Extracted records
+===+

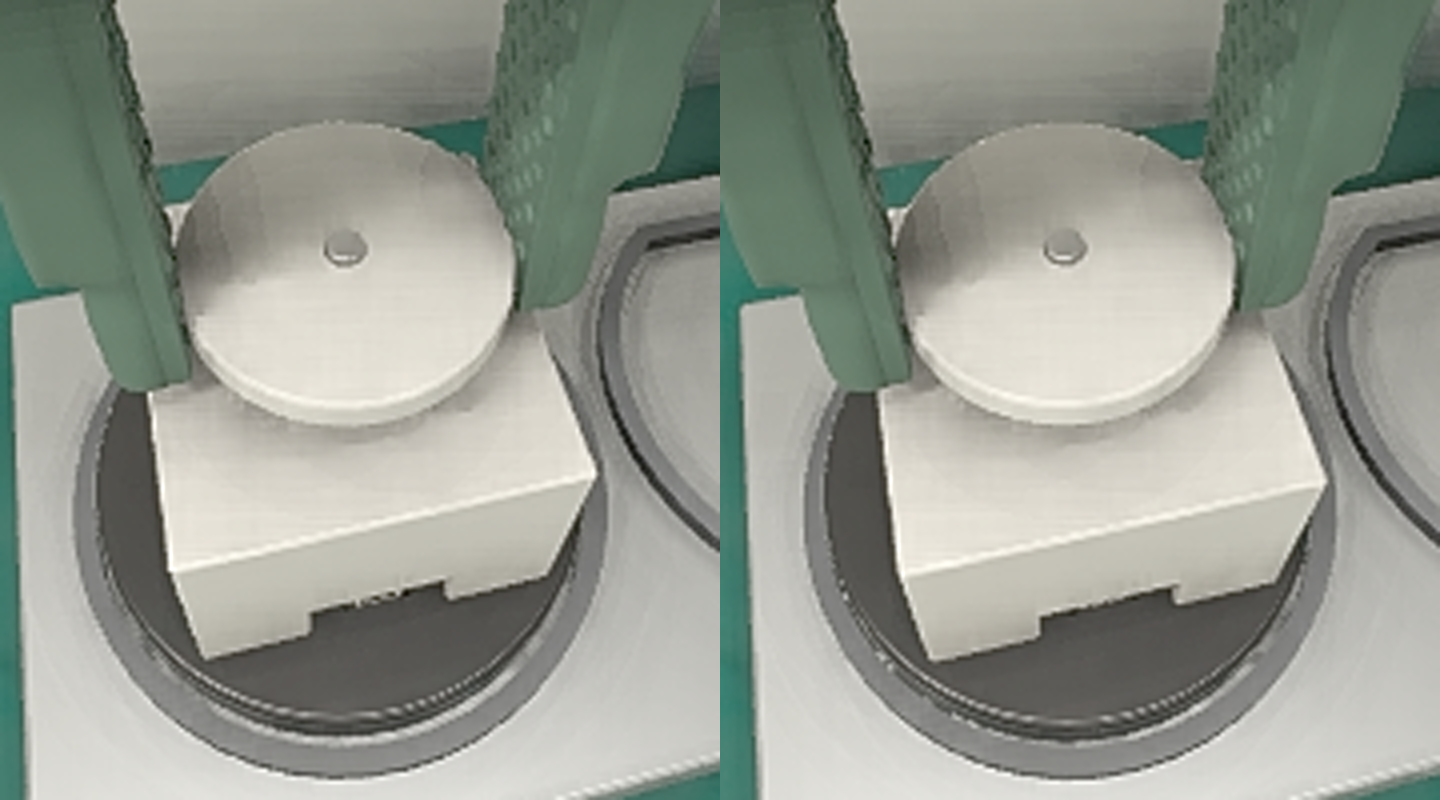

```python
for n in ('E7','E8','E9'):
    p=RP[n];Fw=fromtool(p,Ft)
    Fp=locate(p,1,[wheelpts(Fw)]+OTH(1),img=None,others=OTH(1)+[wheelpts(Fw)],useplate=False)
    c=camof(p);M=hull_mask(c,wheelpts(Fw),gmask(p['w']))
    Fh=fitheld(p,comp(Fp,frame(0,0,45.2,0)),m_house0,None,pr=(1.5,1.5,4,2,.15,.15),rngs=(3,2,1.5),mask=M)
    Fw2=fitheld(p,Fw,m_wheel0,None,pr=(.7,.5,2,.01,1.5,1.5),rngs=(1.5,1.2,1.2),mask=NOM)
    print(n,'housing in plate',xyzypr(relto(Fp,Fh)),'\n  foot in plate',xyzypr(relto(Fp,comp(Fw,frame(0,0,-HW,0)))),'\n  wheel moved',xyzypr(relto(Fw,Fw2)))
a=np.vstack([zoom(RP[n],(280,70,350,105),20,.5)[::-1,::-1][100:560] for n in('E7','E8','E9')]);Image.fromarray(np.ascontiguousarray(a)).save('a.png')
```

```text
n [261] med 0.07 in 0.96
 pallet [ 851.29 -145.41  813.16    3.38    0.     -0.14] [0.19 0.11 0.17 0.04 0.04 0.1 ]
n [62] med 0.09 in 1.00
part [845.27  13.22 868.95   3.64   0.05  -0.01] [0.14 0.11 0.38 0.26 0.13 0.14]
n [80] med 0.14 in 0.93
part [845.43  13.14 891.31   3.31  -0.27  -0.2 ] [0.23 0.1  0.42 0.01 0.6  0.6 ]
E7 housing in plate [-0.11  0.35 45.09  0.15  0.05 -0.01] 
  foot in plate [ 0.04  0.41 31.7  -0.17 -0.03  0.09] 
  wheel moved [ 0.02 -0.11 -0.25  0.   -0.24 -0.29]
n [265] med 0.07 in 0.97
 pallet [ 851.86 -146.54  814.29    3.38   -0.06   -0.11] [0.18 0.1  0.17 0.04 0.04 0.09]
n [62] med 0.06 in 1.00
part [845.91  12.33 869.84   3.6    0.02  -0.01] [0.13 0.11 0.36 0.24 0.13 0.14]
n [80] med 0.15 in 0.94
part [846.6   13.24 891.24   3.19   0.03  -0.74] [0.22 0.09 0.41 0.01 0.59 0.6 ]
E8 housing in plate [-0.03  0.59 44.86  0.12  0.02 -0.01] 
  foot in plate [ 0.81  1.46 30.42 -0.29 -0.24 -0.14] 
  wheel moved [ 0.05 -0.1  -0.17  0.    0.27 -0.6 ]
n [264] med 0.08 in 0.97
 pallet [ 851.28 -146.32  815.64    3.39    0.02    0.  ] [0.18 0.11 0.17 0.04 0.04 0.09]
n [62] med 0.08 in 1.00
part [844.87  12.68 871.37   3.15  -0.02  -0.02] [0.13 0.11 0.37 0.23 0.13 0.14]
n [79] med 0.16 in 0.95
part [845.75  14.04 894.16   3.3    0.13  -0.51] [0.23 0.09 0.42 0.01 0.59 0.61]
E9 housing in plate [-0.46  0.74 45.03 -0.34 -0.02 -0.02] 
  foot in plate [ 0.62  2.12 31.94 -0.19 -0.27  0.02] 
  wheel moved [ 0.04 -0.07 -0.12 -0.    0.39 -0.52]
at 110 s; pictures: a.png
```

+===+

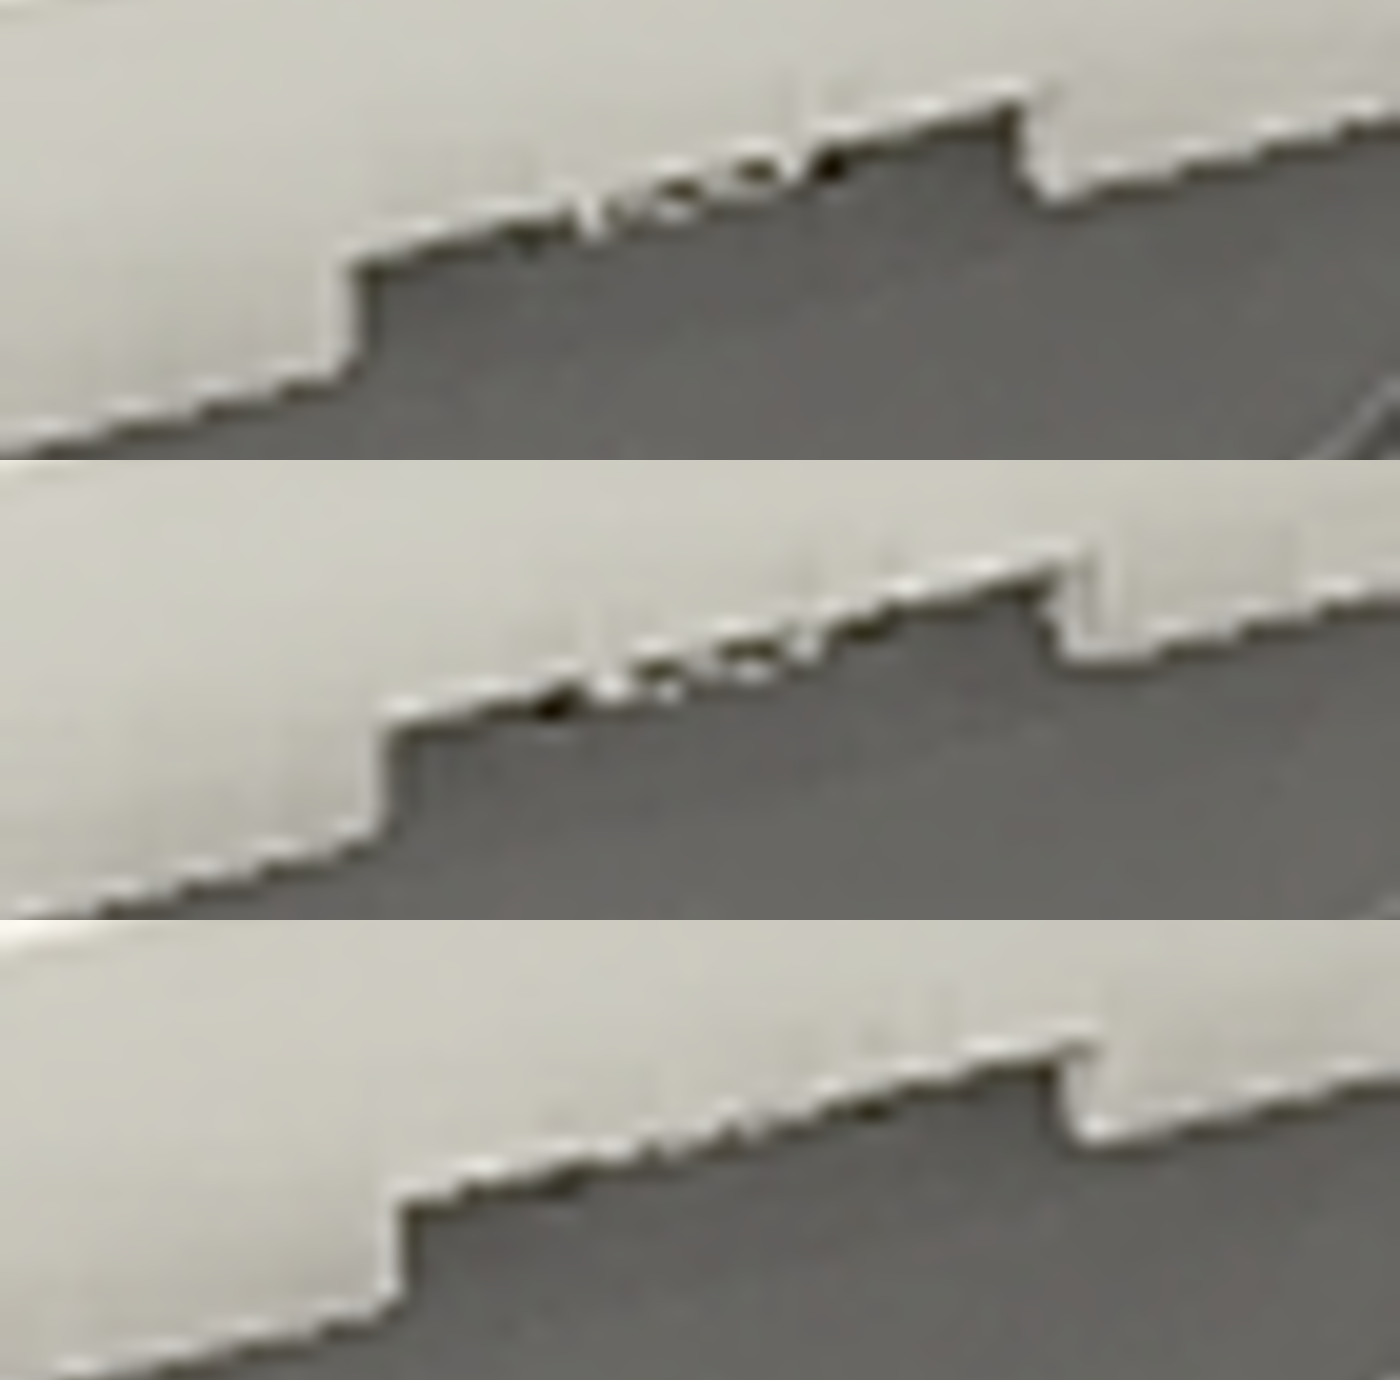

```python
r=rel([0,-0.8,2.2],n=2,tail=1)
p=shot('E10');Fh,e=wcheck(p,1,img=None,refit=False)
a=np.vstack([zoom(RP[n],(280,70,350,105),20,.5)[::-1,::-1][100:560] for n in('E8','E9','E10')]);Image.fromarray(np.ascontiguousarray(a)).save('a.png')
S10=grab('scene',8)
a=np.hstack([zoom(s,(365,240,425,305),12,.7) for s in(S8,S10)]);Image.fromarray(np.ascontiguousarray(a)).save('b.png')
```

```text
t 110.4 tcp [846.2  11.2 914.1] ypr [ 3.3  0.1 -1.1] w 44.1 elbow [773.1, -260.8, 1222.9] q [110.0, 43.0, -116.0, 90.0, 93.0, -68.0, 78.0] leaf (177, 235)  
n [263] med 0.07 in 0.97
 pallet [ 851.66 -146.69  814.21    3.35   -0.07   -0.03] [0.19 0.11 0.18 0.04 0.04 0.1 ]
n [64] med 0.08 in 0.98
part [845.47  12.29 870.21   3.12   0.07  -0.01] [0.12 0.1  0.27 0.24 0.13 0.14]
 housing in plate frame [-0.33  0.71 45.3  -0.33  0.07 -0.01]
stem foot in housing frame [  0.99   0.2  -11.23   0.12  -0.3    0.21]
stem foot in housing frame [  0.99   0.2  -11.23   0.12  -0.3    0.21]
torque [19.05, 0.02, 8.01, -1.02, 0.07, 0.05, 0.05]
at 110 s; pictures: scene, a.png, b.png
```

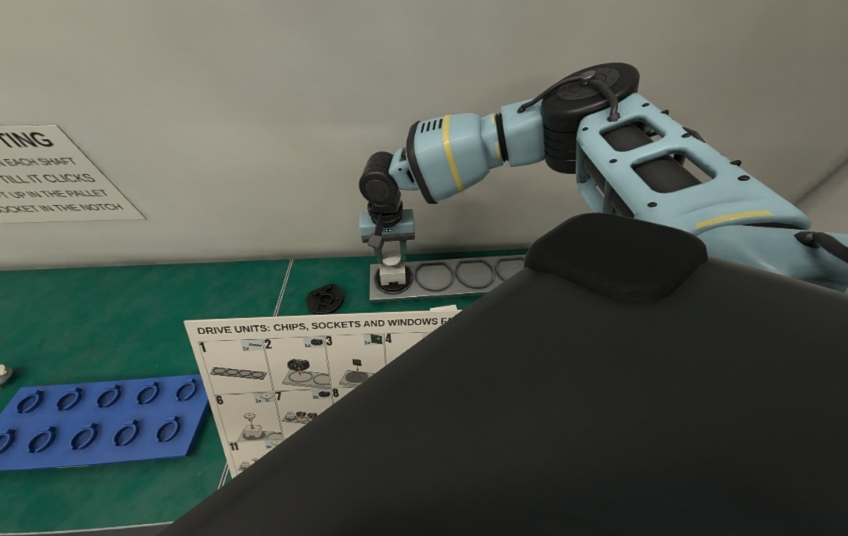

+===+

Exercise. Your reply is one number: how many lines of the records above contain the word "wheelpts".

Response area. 2